Calque shook his head. Sabir hadn’t spoken more than three words to him in the past couple of days. For one crazy moment, Calque was tempted to shout out ‘How’s married life treating you, then?’ That would break the deadlock if anything would. Sabir would probably come over and beat the crap out of him. Well, at least it would be a response of sorts.
Alexi and Yola were already pitching their makeshift tent in the orchard.
Calque turned his attention to them. At least they answered when spoken to. ‘Look. Why don’t you two take the house? You’d be more comfortable there. Sabir and I can manage in the tent.’
‘Are you crazy? Yola and I don’t live in houses. We prefer to live out here, and use the house for storage. You two
payos
can live in the house. That way the whole village will think you’re Bulgarian.’
‘Bulgarian? Why would they thing we are Bulgarian?’
‘You know. Lifting of the shirt. Bicyclists. Bulgarians.’
Calque gave a gloomy shake of the head. Alexi usually telegraphed his jokes from at least two valleys away.
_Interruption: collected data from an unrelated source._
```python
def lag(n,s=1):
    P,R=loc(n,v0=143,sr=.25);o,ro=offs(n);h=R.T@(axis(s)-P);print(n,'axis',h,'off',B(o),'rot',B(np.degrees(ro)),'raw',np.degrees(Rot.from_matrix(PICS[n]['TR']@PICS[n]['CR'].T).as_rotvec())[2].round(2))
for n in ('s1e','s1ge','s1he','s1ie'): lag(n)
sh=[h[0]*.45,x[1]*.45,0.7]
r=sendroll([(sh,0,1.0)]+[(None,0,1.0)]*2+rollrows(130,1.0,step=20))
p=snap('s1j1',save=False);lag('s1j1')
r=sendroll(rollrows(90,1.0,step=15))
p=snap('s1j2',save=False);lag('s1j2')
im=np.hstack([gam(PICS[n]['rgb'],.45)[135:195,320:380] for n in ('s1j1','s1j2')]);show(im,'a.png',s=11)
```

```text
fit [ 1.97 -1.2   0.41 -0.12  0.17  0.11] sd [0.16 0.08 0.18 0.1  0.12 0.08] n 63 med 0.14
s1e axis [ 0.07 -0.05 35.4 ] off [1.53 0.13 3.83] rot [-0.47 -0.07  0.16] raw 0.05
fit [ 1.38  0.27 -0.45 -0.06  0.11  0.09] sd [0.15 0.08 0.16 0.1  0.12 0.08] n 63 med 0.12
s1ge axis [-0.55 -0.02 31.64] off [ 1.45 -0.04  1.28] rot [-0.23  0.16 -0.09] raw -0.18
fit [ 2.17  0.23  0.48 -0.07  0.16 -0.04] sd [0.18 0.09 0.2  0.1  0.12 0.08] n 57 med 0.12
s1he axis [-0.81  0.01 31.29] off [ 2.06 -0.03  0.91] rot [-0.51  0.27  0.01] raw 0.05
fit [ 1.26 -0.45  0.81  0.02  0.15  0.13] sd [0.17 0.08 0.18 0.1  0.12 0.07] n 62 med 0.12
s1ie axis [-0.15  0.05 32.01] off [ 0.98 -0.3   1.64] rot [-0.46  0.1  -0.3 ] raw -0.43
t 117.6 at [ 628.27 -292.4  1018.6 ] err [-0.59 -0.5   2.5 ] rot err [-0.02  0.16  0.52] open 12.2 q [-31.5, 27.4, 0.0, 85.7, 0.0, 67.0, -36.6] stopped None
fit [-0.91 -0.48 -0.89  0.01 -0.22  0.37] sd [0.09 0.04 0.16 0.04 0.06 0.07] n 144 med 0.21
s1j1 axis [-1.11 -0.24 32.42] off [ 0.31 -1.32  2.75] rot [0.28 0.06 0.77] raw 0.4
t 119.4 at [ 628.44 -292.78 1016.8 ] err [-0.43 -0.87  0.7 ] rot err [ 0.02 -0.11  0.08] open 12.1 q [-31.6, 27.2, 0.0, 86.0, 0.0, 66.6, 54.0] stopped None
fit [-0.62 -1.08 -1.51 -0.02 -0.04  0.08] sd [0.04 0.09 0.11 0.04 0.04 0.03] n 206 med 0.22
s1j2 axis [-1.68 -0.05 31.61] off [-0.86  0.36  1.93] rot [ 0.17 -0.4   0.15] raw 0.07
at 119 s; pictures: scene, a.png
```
And this was no exception. ‘Don’t tell me that’s illegal here?’
‘No. No. Not really illegal. They just ride you out of the village on a rail. Then they tar and feather you. Then they tie you to a telegraph pole with duct tape and piss all over you.’
Gabor and Dalca yelped in delight. Alexi hammered gleefully at his tent peg. Even Yola threw back her head and laughed.
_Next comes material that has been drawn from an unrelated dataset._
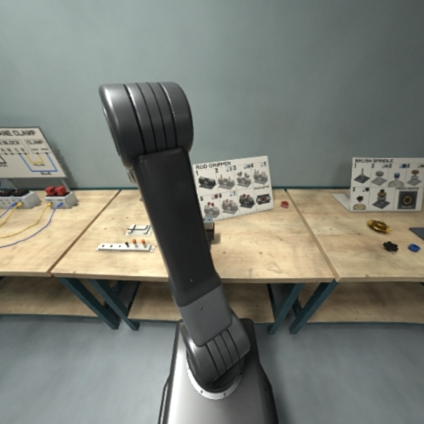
Calque didn’t really mind being made fun of. It meant that the Gypsies had, to a certain extent at least, accepted him. That they no longer viewed him solely as an ex-policeman, but also as a human being in his own right. It had been the same while he was in the force – like any small community, he supposed. If they ribbed you, you were okay. If they ignored you, you were dead in the water. ‘Very funny, Alexi. Thanks for the testimonial.’
When the joshing had quieted down, and the evening meal had been eaten, and everyone, including Sabir, had dispersed either to bed or to the local bar, it dawned on Calque that by agreeing to come to Romania, he had committed himself to a course of action whose eventual outcome was never in doubt. Whose possible effects were not even worth quantifying.
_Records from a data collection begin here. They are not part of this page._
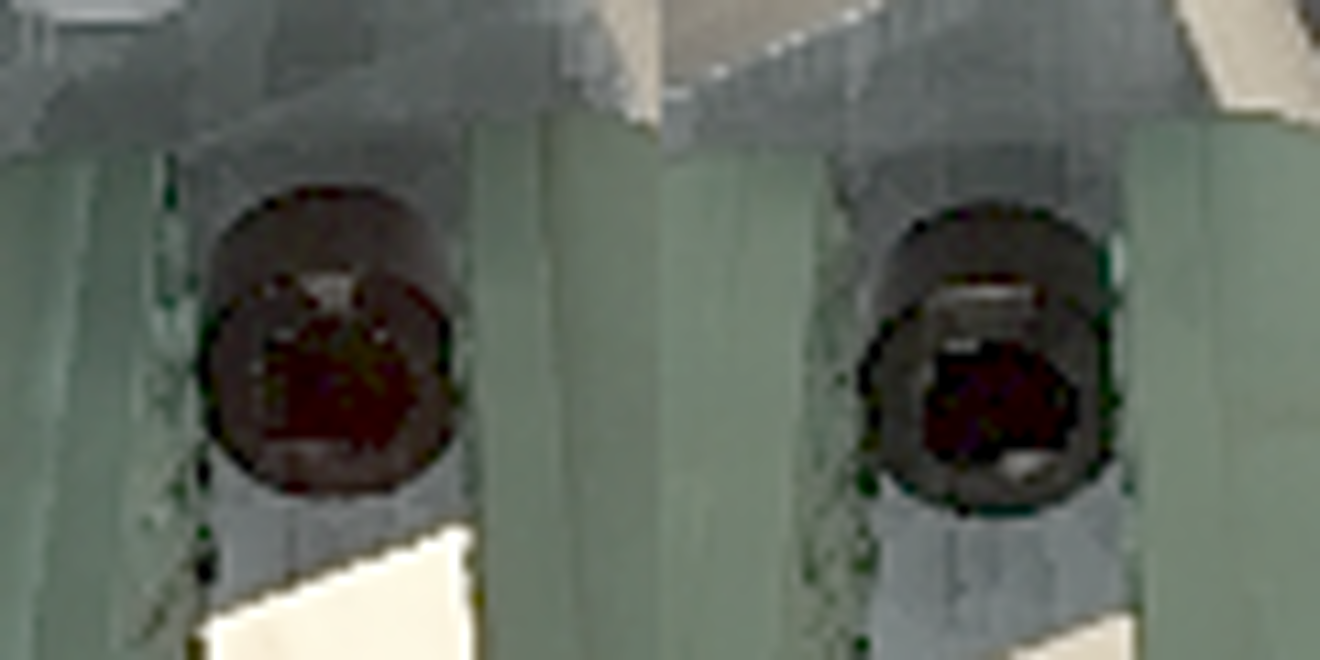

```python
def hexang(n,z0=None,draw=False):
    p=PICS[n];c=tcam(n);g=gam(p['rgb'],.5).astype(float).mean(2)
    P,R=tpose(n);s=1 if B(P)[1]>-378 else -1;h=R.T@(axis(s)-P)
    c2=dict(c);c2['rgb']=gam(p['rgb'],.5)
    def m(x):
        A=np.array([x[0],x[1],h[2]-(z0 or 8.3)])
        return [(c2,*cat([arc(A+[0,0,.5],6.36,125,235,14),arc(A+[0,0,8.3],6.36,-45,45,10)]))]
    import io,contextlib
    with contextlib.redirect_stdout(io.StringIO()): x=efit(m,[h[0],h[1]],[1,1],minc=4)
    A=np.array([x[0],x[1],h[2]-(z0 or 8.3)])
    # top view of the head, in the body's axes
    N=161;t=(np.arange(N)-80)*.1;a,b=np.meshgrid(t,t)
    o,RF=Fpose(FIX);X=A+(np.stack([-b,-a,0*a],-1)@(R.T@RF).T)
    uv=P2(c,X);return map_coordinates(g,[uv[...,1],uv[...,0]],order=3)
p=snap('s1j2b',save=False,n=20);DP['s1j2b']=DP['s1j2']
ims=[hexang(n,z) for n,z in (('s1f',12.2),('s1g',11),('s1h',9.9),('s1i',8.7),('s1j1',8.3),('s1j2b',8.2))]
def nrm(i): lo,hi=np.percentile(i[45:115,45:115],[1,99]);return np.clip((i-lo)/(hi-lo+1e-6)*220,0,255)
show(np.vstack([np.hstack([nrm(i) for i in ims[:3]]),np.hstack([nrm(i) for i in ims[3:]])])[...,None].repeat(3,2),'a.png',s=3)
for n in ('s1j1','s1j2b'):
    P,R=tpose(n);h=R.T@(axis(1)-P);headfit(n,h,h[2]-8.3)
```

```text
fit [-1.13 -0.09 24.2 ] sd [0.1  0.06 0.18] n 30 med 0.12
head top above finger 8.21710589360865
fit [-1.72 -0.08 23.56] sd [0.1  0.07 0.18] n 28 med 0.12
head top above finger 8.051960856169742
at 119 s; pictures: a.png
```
As he stared into the remnants of the fire, he recognized, for the very first time, that he had hitched his chariot to a runaway horse. And that he had not the remotest idea whether or not he was up to the ride.
Albescu, Moldova
6 January 1993
27
‘Did you know our country is named after a dog?’
Antanasia stared at her brother. ‘A dog?’ She never knew these days whether Dracul was in his Second Coming mode or being his usual self. There were times when he actively believed himself to be the reincarnation of the risen Christ, and others when he treated the whole thing like an extended joke to which only he knew the punchline.
‘Yes. Prince Drago
ş
was hunting an aurochs.’
‘An aurochs?’
‘A two-metre tall cow. Weighing a thousand kilograms. Like that nun of mine who swings the incense. They died out in the seventeenth century. The cattle, that is. Not the nuns. The nuns still hang on, unfortunately.’
Antanasia felt her stomach tighten. She was scared of her brother. But it was a curious fear. If she had to define it, she would say that she both loved and feared him at the same time. It was an animal need. Without him, she would be bereft. With him, she was terrified.